At every level—physiological, neurological, psychological—the emotions are real, not pretend.

I take the point and cannot watch Ordinary People or Sling Blade (do your own psychoanalysis on that one). And then one recalls Oscar Wilde's imperishable line:

One must have a heart of stone to read the death of little Nell without laughing.

And one feels a little better.

The Caffeinated World

CoffeePerCapita

Yglesias searches for a good cup of coffee:

The Swedes are actually a bit less coffee-mad than the Finns, Norwegians, Danes, or Icelanders but as you can see here all the Nordic peoples drink a ton of coffee, in the Swedish case a bit less than twice as much per capita as Americans do…Personally, I drink way more coffee than the average American and find this aspect of Swedish life congenial. Even I, however, had to balk at the extreme quantity of coffee I was served in Finland where consumption is absolutely off the charts.
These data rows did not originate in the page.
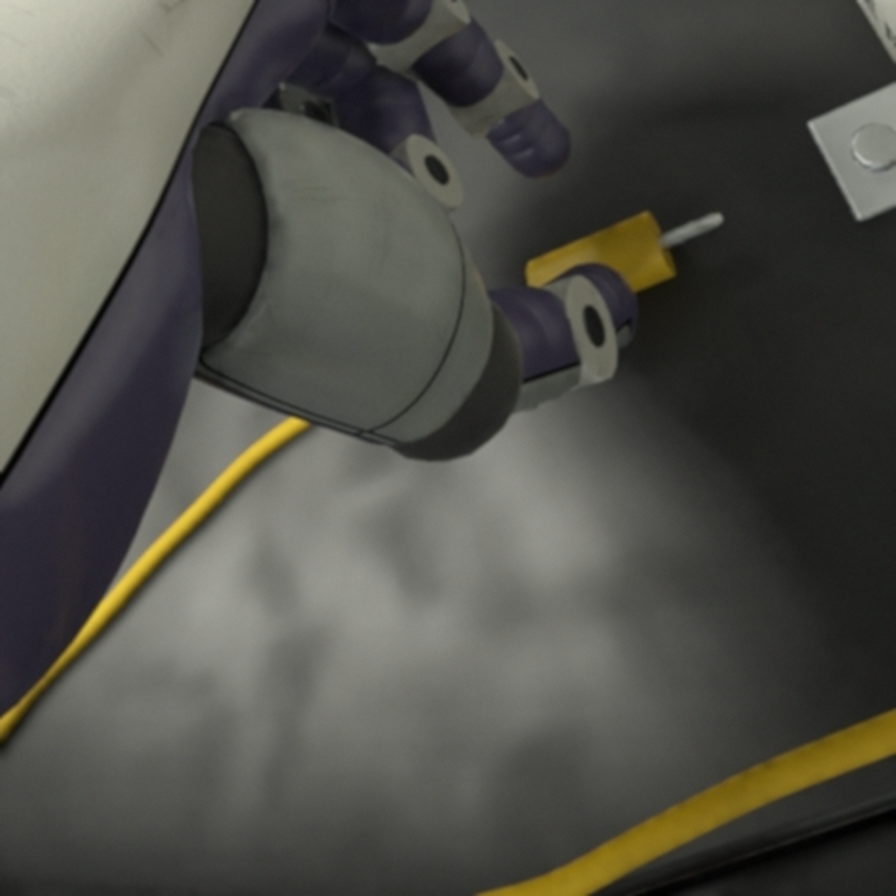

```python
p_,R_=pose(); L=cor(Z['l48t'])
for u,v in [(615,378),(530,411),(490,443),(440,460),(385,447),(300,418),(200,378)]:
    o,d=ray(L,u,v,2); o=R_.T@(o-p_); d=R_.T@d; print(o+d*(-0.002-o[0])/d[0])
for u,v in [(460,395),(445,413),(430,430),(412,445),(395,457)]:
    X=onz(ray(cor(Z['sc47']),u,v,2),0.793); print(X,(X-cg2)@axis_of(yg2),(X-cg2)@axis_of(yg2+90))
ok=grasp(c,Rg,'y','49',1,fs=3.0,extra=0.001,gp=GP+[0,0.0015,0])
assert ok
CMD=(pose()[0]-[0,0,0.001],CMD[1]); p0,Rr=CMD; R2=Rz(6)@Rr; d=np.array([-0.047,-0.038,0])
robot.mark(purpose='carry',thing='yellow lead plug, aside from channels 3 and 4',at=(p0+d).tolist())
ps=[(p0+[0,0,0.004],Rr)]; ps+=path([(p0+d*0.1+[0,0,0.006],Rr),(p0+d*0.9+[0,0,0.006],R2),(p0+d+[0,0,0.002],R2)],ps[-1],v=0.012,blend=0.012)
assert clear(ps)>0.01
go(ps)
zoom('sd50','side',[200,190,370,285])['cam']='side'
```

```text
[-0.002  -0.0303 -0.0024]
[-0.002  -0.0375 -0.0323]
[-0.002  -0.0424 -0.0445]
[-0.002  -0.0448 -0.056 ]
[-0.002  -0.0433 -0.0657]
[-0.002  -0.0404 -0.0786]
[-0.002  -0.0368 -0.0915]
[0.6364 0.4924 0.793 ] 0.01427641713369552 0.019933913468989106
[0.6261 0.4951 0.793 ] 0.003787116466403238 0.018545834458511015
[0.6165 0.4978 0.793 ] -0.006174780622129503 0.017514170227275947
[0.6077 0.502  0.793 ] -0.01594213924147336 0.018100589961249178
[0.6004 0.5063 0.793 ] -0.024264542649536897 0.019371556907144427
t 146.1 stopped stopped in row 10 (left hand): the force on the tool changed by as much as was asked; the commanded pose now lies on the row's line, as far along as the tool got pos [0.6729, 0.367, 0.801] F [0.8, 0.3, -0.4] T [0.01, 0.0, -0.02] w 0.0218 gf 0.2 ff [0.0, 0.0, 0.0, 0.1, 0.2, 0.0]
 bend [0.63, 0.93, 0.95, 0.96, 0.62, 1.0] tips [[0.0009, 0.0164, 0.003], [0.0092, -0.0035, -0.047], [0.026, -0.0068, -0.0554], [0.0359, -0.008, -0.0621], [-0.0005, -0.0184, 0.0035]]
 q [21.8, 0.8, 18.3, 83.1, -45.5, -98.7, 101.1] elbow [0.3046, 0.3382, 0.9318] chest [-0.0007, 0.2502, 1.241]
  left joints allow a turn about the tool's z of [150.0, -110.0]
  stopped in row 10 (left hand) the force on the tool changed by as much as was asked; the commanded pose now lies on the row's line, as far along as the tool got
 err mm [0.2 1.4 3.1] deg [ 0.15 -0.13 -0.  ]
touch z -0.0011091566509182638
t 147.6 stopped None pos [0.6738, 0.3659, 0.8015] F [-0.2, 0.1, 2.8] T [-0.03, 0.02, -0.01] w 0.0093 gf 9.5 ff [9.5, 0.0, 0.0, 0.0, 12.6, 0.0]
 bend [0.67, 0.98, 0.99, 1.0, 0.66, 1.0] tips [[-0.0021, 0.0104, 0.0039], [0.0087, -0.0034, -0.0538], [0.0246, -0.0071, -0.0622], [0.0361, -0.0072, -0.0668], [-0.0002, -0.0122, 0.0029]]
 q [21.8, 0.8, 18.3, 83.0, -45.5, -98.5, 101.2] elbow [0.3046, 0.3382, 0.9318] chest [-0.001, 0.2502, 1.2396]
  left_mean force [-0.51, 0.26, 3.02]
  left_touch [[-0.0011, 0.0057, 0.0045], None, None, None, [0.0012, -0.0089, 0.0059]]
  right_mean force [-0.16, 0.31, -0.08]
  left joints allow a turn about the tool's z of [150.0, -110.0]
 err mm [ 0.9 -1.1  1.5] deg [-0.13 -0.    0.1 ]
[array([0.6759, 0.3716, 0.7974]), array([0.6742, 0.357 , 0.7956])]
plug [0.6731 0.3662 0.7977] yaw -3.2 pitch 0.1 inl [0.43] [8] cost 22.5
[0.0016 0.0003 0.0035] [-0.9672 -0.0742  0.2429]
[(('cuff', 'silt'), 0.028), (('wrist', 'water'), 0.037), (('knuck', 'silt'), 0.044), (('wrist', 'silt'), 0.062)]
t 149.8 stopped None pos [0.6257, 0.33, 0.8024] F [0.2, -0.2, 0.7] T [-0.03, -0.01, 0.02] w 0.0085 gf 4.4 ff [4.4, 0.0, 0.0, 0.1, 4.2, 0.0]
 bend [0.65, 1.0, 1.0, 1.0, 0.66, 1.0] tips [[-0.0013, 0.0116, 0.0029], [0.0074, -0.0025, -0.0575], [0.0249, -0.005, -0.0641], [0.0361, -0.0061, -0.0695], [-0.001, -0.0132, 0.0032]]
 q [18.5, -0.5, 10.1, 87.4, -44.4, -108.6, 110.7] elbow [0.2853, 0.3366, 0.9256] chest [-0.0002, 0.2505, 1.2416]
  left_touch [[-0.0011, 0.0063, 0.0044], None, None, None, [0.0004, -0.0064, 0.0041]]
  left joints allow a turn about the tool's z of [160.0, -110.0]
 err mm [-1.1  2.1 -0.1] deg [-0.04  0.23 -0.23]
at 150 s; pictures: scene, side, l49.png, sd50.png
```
China, conversely, has been a real coffee dystopia where American junketeers stagger about zombie-like and decaffeinated.

The Pre-Obituary

P. J. O'Rourke wants to implement it:

With the Pre-Obituary we can abandon pusillanimous constraint and false hope and say what we think about the lives of public nuisances when their lives are not yet a dead letter. And we won’t be stuck in the treacle of nostalgia and sentiment. We won’t find ourselves saying of some oaf, “His like will not pass this way again.” Or, if we do say it, we can comfortably add, “Thank God!” The precept of Diogenes isn’t “Do not speak ill of the living.”

Or we can do it all while the corpse is still warm and be done with it. One little innovation I tried at TNR when I was editor was an honest obituary column, called "Now That You've Gone." It didn't last, of course. But it was fun for a while.